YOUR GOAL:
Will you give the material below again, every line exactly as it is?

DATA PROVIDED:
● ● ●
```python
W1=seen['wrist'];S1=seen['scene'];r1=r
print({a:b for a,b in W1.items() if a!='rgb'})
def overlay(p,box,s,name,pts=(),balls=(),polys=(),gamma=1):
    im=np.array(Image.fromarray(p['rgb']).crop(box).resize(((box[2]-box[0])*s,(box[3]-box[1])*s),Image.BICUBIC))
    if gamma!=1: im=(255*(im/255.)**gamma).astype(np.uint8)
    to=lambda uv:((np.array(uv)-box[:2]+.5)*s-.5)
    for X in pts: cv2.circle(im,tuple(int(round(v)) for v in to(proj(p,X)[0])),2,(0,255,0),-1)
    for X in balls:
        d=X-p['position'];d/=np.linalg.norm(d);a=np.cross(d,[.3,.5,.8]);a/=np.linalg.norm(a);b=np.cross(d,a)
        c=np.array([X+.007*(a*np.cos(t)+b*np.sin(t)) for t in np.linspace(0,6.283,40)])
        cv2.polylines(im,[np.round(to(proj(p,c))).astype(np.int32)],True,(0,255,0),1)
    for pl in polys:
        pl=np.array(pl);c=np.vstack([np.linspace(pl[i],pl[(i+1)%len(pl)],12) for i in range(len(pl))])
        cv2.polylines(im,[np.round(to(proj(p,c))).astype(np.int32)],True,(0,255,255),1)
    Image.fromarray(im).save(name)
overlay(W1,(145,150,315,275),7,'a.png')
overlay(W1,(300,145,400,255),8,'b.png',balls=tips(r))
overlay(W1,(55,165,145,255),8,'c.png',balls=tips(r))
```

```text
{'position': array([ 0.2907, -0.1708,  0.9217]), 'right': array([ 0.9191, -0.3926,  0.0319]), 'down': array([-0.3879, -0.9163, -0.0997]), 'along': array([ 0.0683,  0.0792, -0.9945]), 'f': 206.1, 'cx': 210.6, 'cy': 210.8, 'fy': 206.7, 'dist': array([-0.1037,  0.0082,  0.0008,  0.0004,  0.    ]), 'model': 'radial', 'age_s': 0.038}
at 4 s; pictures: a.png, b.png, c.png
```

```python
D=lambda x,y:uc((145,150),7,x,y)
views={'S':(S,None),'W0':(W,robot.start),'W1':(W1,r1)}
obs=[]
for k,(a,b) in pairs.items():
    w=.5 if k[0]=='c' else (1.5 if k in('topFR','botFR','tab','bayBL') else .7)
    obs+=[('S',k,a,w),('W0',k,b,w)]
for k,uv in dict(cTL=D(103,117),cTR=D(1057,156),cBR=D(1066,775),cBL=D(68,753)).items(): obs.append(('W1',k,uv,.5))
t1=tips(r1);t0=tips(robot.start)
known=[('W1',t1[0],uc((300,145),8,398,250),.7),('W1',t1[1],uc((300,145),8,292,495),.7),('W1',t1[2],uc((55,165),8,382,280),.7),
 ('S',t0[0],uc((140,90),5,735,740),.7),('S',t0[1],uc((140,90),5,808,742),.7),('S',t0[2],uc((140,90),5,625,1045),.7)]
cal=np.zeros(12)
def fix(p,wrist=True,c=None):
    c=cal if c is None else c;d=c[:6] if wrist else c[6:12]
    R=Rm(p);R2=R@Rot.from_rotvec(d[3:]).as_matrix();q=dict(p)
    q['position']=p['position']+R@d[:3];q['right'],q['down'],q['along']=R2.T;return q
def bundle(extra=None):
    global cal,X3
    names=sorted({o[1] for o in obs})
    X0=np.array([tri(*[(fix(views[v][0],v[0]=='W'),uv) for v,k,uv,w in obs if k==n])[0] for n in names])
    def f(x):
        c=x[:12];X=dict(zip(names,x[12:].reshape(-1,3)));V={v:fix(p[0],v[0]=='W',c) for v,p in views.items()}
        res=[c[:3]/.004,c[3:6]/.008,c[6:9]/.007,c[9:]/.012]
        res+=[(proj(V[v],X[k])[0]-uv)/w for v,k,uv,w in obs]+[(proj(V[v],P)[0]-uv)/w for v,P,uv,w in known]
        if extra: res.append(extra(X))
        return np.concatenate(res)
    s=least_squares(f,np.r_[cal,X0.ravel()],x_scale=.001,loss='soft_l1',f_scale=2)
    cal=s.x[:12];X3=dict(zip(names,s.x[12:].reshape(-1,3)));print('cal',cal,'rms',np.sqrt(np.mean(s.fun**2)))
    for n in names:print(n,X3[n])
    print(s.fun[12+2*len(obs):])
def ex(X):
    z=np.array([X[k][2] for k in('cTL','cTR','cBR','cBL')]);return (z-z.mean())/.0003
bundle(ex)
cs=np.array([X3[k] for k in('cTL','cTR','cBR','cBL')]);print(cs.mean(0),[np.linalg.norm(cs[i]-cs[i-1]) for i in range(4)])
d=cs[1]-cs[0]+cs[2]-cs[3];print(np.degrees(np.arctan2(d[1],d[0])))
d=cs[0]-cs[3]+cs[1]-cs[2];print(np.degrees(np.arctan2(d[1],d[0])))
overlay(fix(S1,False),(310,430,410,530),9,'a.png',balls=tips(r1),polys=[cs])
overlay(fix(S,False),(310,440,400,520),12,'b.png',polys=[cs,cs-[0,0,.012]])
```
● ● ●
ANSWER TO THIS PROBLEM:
```python
W1=seen['wrist'];S1=seen['scene'];r1=r
print({a:b for a,b in W1.items() if a!='rgb'})
def overlay(p,box,s,name,pts=(),balls=(),polys=(),gamma=1):
    im=np.array(Image.fromarray(p['rgb']).crop(box).resize(((box[2]-box[0])*s,(box[3]-box[1])*s),Image.BICUBIC))
    if gamma!=1: im=(255*(im/255.)**gamma).astype(np.uint8)
    to=lambda uv:((np.array(uv)-box[:2]+.5)*s-.5)
    for X in pts: cv2.circle(im,tuple(int(round(v)) for v in to(proj(p,X)[0])),2,(0,255,0),-1)
    for X in balls:
        d=X-p['position'];d/=np.linalg.norm(d);a=np.cross(d,[.3,.5,.8]);a/=np.linalg.norm(a);b=np.cross(d,a)
        c=np.array([X+.007*(a*np.cos(t)+b*np.sin(t)) for t in np.linspace(0,6.283,40)])
        cv2.polylines(im,[np.round(to(proj(p,c))).astype(np.int32)],True,(0,255,0),1)
    for pl in polys:
        pl=np.array(pl);c=np.vstack([np.linspace(pl[i],pl[(i+1)%len(pl)],12) for i in range(len(pl))])
        cv2.polylines(im,[np.round(to(proj(p,c))).astype(np.int32)],True,(0,255,255),1)
    Image.fromarray(im).save(name)
overlay(W1,(145,150,315,275),7,'a.png')
overlay(W1,(300,145,400,255),8,'b.png',balls=tips(r))
overlay(W1,(55,165,145,255),8,'c.png',balls=tips(r))
```

```text
{'position': array([ 0.2907, -0.1708,  0.9217]), 'right': array([ 0.9191, -0.3926,  0.0319]), 'down': array([-0.3879, -0.9163, -0.0997]), 'along': array([ 0.0683,  0.0792, -0.9945]), 'f': 206.1, 'cx': 210.6, 'cy': 210.8, 'fy': 206.7, 'dist': array([-0.1037,  0.0082,  0.0008,  0.0004,  0.    ]), 'model': 'radial', 'age_s': 0.038}
at 4 s; pictures: a.png, b.png, c.png
```

```python
D=lambda x,y:uc((145,150),7,x,y)
views={'S':(S,None),'W0':(W,robot.start),'W1':(W1,r1)}
obs=[]
for k,(a,b) in pairs.items():
    w=.5 if k[0]=='c' else (1.5 if k in('topFR','botFR','tab','bayBL') else .7)
    obs+=[('S',k,a,w),('W0',k,b,w)]
for k,uv in dict(cTL=D(103,117),cTR=D(1057,156),cBR=D(1066,775),cBL=D(68,753)).items(): obs.append(('W1',k,uv,.5))
t1=tips(r1);t0=tips(robot.start)
known=[('W1',t1[0],uc((300,145),8,398,250),.7),('W1',t1[1],uc((300,145),8,292,495),.7),('W1',t1[2],uc((55,165),8,382,280),.7),
 ('S',t0[0],uc((140,90),5,735,740),.7),('S',t0[1],uc((140,90),5,808,742),.7),('S',t0[2],uc((140,90),5,625,1045),.7)]
cal=np.zeros(12)
def fix(p,wrist=True,c=None):
    c=cal if c is None else c;d=c[:6] if wrist else c[6:12]
    R=Rm(p);R2=R@Rot.from_rotvec(d[3:]).as_matrix();q=dict(p)
    q['position']=p['position']+R@d[:3];q['right'],q['down'],q['along']=R2.T;return q
def bundle(extra=None):
    global cal,X3
    names=sorted({o[1] for o in obs})
    X0=np.array([tri(*[(fix(views[v][0],v[0]=='W'),uv) for v,k,uv,w in obs if k==n])[0] for n in names])
    def f(x):
        c=x[:12];X=dict(zip(names,x[12:].reshape(-1,3)));V={v:fix(p[0],v[0]=='W',c) for v,p in views.items()}
        res=[c[:3]/.004,c[3:6]/.008,c[6:9]/.007,c[9:]/.012]
        res+=[(proj(V[v],X[k])[0]-uv)/w for v,k,uv,w in obs]+[(proj(V[v],P)[0]-uv)/w for v,P,uv,w in known]
        if extra: res.append(extra(X))
        return np.concatenate(res)
    s=least_squares(f,np.r_[cal,X0.ravel()],x_scale=.001,loss='soft_l1',f_scale=2)
    cal=s.x[:12];X3=dict(zip(names,s.x[12:].reshape(-1,3)));print('cal',cal,'rms',np.sqrt(np.mean(s.fun**2)))
    for n in names:print(n,X3[n])
    print(s.fun[12+2*len(obs):])
def ex(X):
    z=np.array([X[k][2] for k in('cTL','cTR','cBR','cBL')]);return (z-z.mean())/.0003
bundle(ex)
cs=np.array([X3[k] for k in('cTL','cTR','cBR','cBL')]);print(cs.mean(0),[np.linalg.norm(cs[i]-cs[i-1]) for i in range(4)])
d=cs[1]-cs[0]+cs[2]-cs[3];print(np.degrees(np.arctan2(d[1],d[0])))
d=cs[0]-cs[3]+cs[1]-cs[2];print(np.degrees(np.arctan2(d[1],d[0])))
overlay(fix(S1,False),(310,430,410,530),9,'a.png',balls=tips(r1),polys=[cs])
overlay(fix(S,False),(310,440,400,520),12,'b.png',polys=[cs,cs-[0,0,.012]])
```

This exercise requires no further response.